Hari ini KPK juga memeriksa panitera MK Kasianur Sidauruk untuk saksi Rusli.
"Hari ini hanya untuk menambahkan keterangan kaitannya dengan Kabupaten Morotai, Saya tidak tahu siapa (tersangkanya) yang jelas kita disuruh menyerahkan bukti risalah persidangannya dengan berkas putusannya. Itu saja, yang lain tidak ada," kata Kasianur seusai diperiksa sebagai saksi di KPK hari ini.
Dalam dakwaan Akil, disebutkan bahwa Akil menerima Rp2,99 miliar dari Rusli Sibua.

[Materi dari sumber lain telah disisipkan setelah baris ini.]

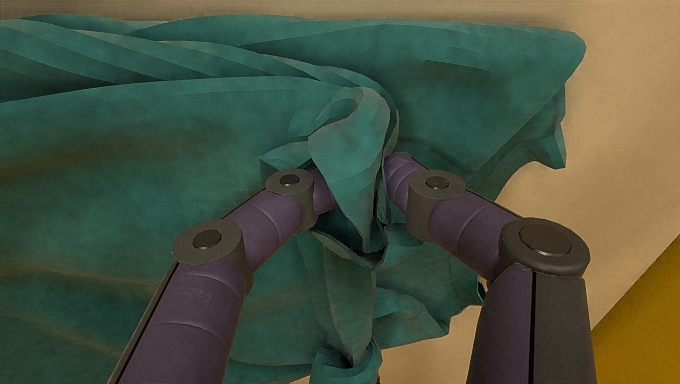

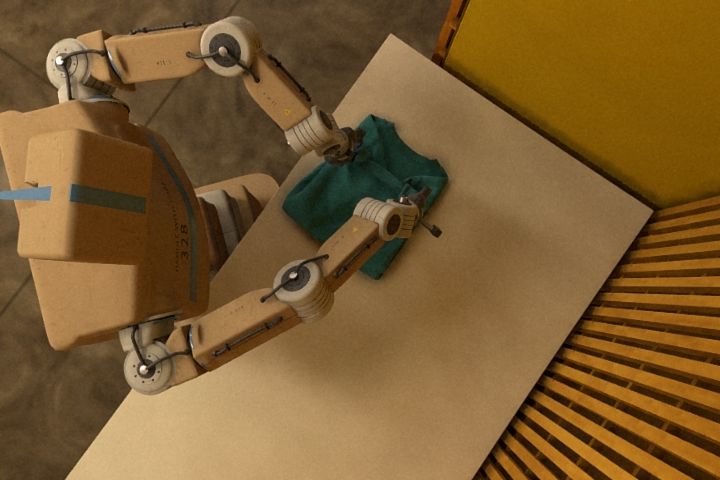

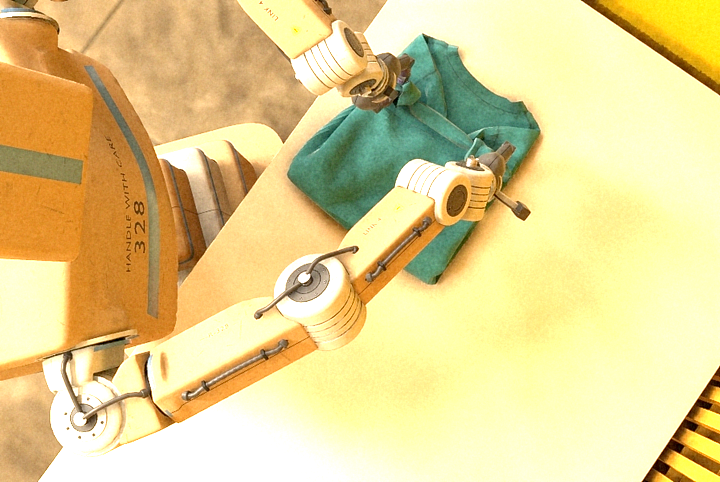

KPU pulau Morotai sesungguhnya memenangkan pasangan Arsad Sardan dan Demianus Ice sebagai kepala daerah dan wakil kepala daerah, namun Rusli Sibua dan Weni R Praisu menggugat putusan tersebut di MK dan menunjuk Sharin Hamid sebagai penasihat hukum.

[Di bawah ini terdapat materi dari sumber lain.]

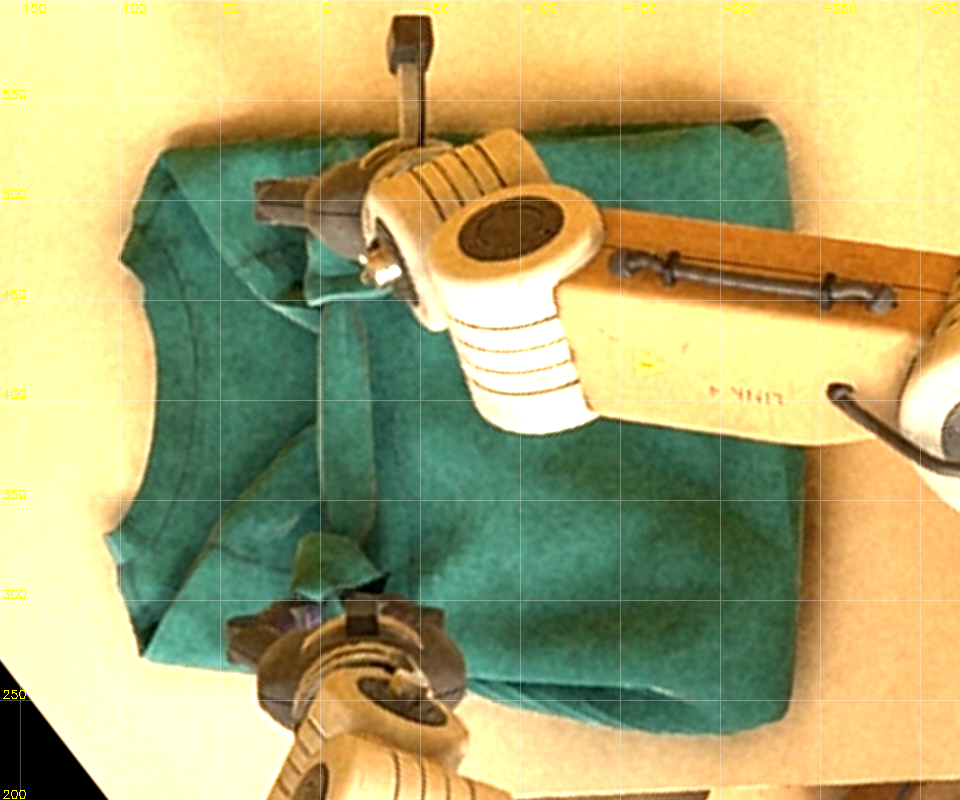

Akil menjadi ketua panel hakim konstitusi bersama dengan Muhammad Alim dan Hamdan Zoelva untuk memutus sengketa tersebut.
Sahrin Hamid kemudian menghubungi Akil dan dibalas dengan telepon agar Rusli menyiapkan uang sebesar Rp6 miliar sebelum putusan dijatuhkan, tapi Rusli hanya menyanggupi Rp3 miliar.

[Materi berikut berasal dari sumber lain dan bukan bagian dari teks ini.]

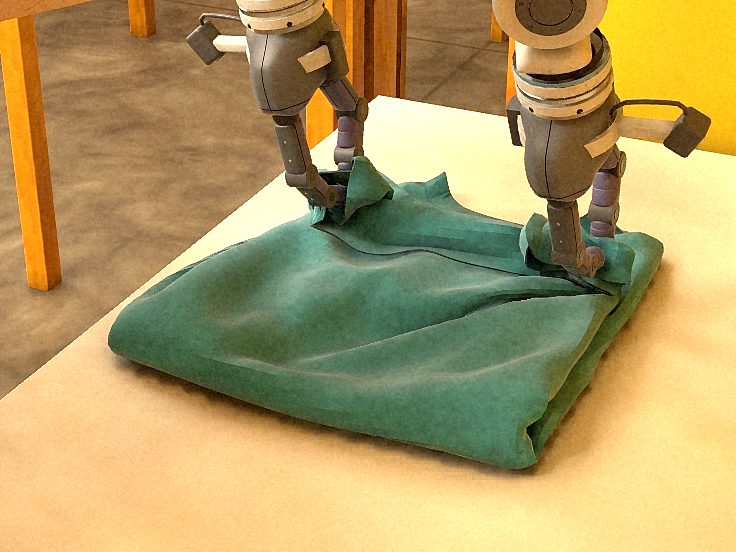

Setelah menerima informasi mengenai jumlah uang yang sanggup dipenuhi, Akil meminta Sahrin mengantar langsung ke kantor MK, tapi Sahrin menolak karena tidak beranisehingga akhirnya ditransfer ke rekening CV Ratu Samagat dengan keterangan "angkutan kelapa sawit".
Rusli mengirim uang tersebut dalam tiga kali transaksi dengan nilai total Rp2,989 miliar. Pada putusan 20 Juni 2011, MK pun memenangkan Rusli Sibua dan Weni R Paraisu dengan jumlah suara 11.384.
Terkait kasus ini, KPK juga sudah menjerat sejumlah pihak yaitu Akil Mochtar yang divonis seumur hidup, mantan bupati Gunung Mas Hambit Bintih divonis 4 tahun penjara, tim sukses Hambit, Cornelis Nalau Antun yang divonis 3 tahun, anggota Komisi II Chairun Nisa yang divonis 4 tahun penjara, pengacara Susi Tur Andayani divonis 5 tahun penjara, Gubernur Banten Ratu Atut Chosiyah divonis 5 tahun kurungan, adik Ratu Atut pengusaha Tubagus Chaeri Wardana alias Wawan yang divonis 5 tahun penjara.
Selanjutnya tangan kanan Akil Muhtar Ependy divonis 5 tahun penjara, Walikota Palembang Romi Herton yang divonis 6 tahun dan istrinya Masyito divonis 4 tahun, serta Bupati Tapanuli Tengah Raja Bonaran Situmeang yang dihukum 4 tahun penjara.
Sedangkan yang masih dalam tahap penyidikan adalah pasangan calon bupati dan wakil Bupati Lebak Amir Hamzah dan Kasmin.